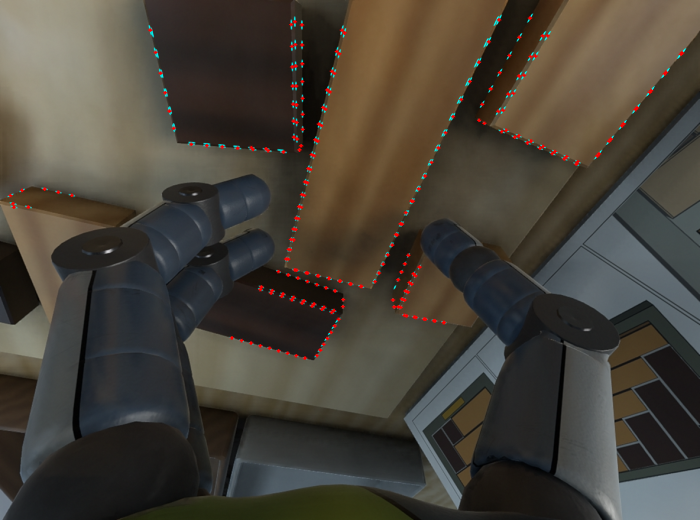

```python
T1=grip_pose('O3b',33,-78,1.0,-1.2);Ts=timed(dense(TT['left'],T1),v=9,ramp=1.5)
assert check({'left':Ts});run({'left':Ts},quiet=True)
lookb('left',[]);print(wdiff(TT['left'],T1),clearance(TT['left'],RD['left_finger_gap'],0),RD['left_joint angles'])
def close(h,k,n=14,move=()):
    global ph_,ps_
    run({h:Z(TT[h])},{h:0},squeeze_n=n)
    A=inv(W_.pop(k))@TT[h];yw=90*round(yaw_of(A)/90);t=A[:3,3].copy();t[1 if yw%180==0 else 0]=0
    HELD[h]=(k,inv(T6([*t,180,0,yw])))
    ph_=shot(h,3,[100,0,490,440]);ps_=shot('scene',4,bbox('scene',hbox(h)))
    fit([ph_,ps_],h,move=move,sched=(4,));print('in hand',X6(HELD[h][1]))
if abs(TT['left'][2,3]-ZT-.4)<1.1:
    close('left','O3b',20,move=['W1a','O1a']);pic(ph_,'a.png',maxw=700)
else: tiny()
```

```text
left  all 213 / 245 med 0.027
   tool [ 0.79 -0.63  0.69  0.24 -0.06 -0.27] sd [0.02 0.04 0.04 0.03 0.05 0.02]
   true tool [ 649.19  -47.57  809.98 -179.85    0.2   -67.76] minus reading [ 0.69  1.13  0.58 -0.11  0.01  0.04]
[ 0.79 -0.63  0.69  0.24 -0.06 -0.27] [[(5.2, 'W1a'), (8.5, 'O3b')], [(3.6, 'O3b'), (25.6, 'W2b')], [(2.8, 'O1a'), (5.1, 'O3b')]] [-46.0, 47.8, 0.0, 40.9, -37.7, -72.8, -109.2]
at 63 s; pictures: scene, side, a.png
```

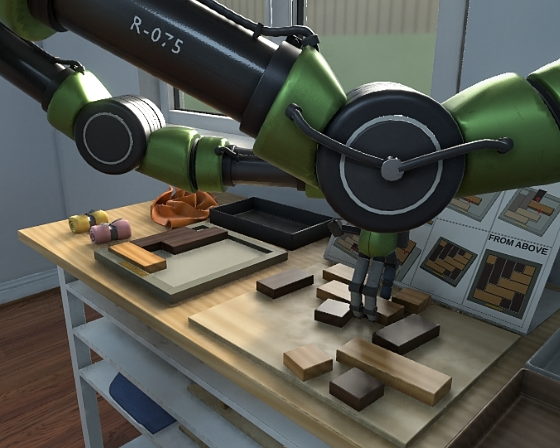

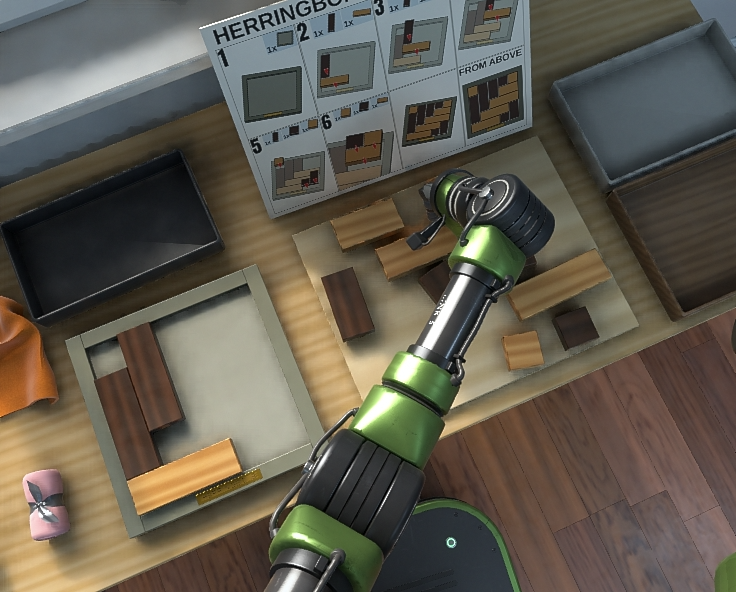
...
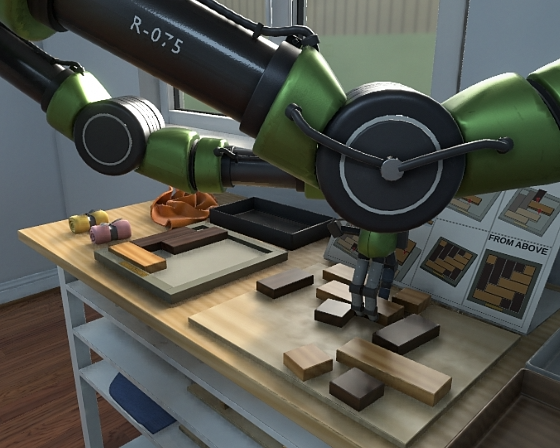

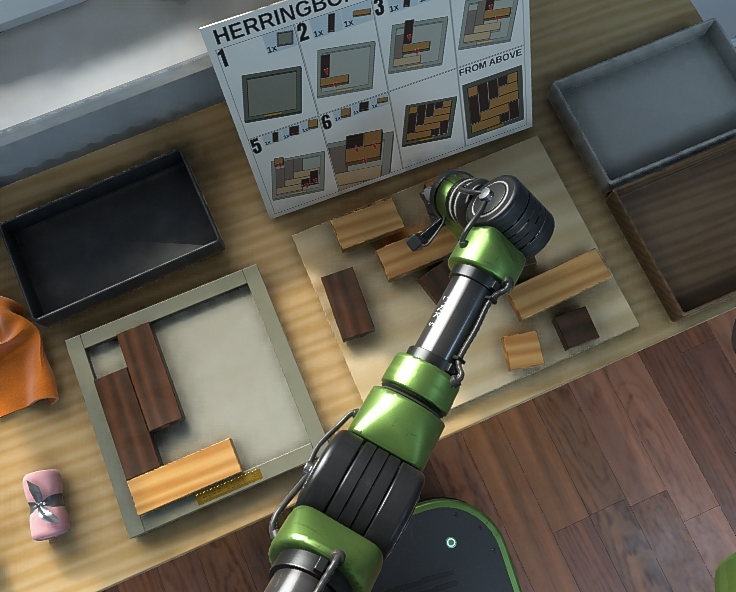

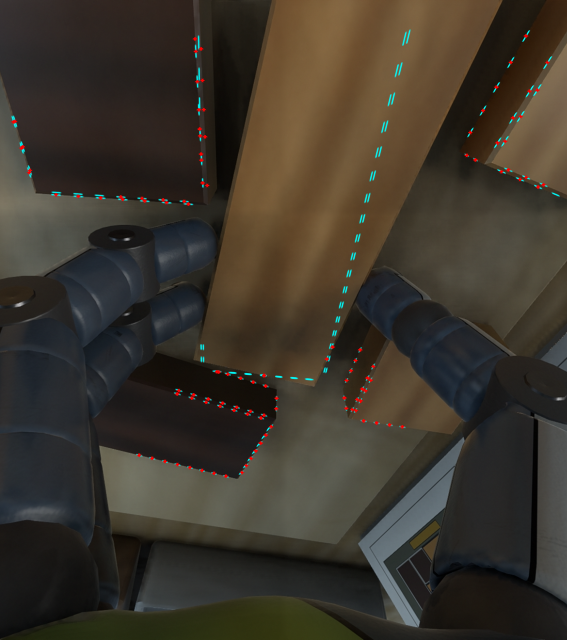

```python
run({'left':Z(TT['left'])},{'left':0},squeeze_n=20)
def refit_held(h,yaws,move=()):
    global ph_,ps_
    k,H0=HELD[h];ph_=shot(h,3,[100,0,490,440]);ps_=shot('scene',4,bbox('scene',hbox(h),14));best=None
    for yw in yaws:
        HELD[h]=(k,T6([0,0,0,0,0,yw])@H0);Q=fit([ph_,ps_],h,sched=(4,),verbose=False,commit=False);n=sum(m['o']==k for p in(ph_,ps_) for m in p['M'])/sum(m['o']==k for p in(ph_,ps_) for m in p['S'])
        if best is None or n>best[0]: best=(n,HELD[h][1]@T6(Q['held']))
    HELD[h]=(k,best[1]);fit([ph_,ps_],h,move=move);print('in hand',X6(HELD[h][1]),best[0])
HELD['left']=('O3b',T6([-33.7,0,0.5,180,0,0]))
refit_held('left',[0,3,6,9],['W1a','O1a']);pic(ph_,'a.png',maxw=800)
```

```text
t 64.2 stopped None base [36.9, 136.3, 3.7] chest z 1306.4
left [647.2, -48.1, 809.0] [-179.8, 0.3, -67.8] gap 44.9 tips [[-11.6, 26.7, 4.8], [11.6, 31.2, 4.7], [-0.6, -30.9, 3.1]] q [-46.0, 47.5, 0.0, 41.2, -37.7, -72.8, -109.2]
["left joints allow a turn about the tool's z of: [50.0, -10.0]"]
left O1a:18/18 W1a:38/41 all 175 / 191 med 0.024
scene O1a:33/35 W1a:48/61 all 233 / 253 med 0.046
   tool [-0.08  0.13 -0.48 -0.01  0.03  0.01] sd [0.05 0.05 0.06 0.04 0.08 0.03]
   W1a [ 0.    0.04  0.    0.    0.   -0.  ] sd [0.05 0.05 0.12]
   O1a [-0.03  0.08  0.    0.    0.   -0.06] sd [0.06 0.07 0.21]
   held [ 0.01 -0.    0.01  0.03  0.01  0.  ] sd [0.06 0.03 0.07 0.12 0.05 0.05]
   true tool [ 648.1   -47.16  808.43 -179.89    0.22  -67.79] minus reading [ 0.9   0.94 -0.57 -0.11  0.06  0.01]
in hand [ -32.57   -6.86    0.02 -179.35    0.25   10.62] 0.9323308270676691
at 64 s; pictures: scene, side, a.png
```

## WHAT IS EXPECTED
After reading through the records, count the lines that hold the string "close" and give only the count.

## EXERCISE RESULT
2